The queen who brought peace and prosperity with her wisdom.
Known for her wisdom and administrative skills, Ahilyabai had a humble beginning in a small village, near the Ahmednagar district of Maharashtra. She was born in Chondi to the village head, Mankoji Shinde, on May 31, 1725. Women did not go to school during that time, but her father himself educated her and taught her how to read and write.
So great was his liking for the girl, that Malhar Rao got Ahilyabai married to his son, Khanderao, at the age of eight, in 1733. Twelve years after the wedding, in the year 1745, Ahilyabai’s husband got killed during the siege of Kumbher fort. Grief stricken, it is said that Ahilyabai wanted to sacrifice herself by committing sati. But it was her father-in-law, Malhar Rao, who dissuaded her against it and instead, trained her in administrative and military matters.

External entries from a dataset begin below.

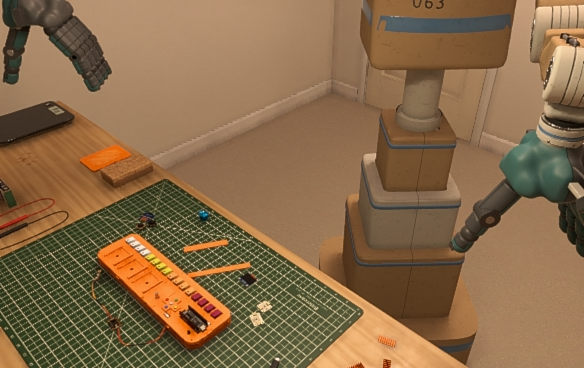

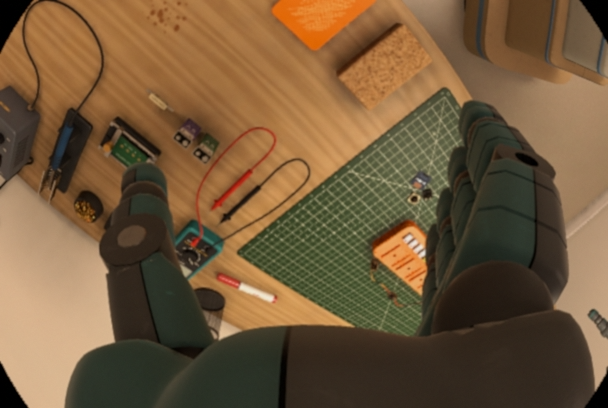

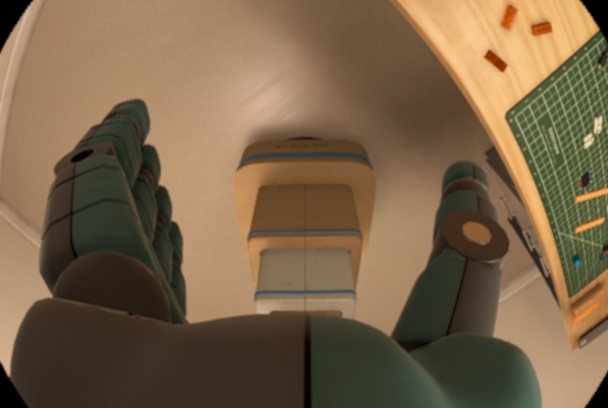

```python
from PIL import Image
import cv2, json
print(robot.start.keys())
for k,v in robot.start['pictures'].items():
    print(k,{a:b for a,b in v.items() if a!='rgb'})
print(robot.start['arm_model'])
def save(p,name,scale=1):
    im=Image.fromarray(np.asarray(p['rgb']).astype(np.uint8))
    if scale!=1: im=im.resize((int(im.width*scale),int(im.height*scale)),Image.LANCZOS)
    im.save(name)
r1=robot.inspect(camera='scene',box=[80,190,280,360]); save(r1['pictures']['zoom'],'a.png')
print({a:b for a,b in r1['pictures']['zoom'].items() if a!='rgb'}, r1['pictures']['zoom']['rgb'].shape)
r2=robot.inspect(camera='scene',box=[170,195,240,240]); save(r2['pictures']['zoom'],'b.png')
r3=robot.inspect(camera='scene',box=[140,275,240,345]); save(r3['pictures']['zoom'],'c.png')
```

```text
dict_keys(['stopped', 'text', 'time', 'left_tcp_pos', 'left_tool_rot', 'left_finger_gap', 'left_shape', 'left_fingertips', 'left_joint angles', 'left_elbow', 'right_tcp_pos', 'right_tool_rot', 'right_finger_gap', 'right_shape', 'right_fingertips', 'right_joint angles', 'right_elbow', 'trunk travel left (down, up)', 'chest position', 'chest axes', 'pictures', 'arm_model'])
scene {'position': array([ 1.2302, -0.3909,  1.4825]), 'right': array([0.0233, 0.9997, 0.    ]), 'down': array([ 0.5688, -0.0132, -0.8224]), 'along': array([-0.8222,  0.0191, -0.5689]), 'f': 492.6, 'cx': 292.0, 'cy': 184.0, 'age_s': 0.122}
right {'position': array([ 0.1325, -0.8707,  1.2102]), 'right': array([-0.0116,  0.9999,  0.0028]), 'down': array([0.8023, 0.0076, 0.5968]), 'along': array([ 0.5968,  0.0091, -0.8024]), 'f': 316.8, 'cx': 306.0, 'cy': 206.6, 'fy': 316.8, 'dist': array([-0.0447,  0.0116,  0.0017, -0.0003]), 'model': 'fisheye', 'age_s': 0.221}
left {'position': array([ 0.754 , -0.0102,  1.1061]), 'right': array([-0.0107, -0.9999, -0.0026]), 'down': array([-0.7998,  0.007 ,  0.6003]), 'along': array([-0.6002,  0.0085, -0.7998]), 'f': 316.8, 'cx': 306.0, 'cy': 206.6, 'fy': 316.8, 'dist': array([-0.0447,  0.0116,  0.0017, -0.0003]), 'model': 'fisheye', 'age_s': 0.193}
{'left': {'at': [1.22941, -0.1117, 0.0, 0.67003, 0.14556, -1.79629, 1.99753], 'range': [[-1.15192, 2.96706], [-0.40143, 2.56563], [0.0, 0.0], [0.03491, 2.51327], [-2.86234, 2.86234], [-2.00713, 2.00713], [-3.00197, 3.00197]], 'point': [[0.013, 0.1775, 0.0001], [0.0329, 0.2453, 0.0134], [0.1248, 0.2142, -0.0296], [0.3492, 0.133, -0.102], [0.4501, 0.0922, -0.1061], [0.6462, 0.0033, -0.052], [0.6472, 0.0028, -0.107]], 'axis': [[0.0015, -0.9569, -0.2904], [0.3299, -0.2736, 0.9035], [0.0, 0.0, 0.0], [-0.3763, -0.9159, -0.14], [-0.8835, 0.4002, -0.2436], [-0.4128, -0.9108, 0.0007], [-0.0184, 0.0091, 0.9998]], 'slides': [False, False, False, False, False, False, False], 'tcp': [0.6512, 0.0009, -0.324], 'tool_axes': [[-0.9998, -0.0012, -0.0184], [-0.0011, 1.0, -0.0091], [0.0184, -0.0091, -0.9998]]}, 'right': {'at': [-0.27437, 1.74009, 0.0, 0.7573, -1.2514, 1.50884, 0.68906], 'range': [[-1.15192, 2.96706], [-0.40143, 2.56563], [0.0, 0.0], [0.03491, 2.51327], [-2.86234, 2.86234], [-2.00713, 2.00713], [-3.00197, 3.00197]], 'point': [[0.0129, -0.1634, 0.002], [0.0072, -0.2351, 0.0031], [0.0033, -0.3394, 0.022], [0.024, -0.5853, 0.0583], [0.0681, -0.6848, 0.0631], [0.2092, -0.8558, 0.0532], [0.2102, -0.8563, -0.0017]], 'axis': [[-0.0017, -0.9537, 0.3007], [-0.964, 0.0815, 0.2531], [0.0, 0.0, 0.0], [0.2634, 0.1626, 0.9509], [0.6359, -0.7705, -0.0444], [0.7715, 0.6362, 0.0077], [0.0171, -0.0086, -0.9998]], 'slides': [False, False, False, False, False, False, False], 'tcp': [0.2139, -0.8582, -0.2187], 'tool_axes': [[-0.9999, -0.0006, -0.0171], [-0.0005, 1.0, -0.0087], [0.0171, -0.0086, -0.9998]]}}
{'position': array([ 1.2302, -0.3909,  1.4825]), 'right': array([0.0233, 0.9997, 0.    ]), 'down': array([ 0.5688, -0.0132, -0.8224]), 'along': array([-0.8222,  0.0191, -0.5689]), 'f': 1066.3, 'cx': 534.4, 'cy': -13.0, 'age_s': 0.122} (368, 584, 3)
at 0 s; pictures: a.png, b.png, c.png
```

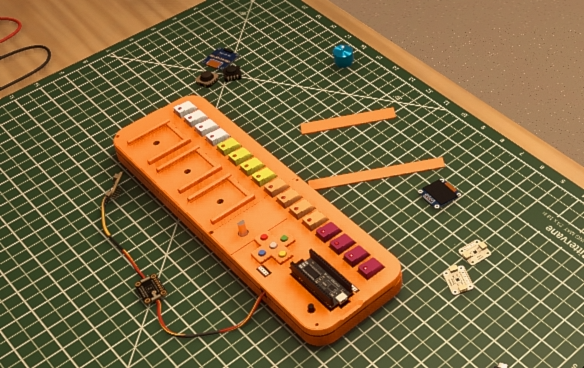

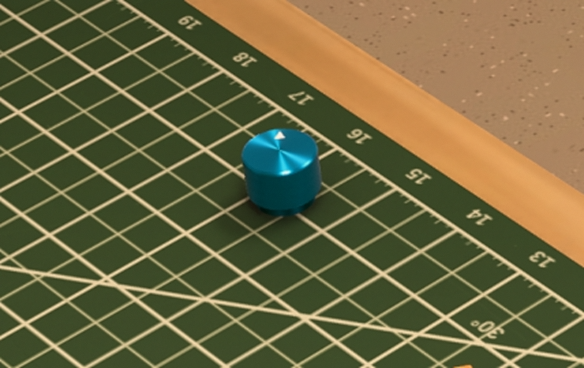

She turned her capital city, Maheshwar, into a literary, musical, artistic and an industrial centre. She even established a textile industry there, which is now home to the famous Maheshwar saris. Rani Ahilyabai never observed purdah, held daily public audience and was accessible to anyone who needed her ear.
She built wells, tanks and rest houses across areas stretching from the Himalayas to pilgrimage centers in South India. She sponsored festivals and gave donations to build, repair and restore temples.
From Badrinath, Dwarka, Omkareshwar to Puri, Gaya, Rameswaram, every holy pilgrimage place in India had a contribution, in one way or another, from Ahilyabai Holkar.
The warrior queen passed away on August 13, 1795, at the age of 70. Centuries later, her legacy lives on in the form of the numerous temples and dharamshalas, and in the amount of public work she dedicated her life to.
She built hundreds of temples, more than 30 dharamshalas and garibkhanas, numerous ghats and wells, all for the welfare of people. Ahilyabai Holkar’s 28-year-reign, during the 18th century, is still cited as a model of benevolent and effective government.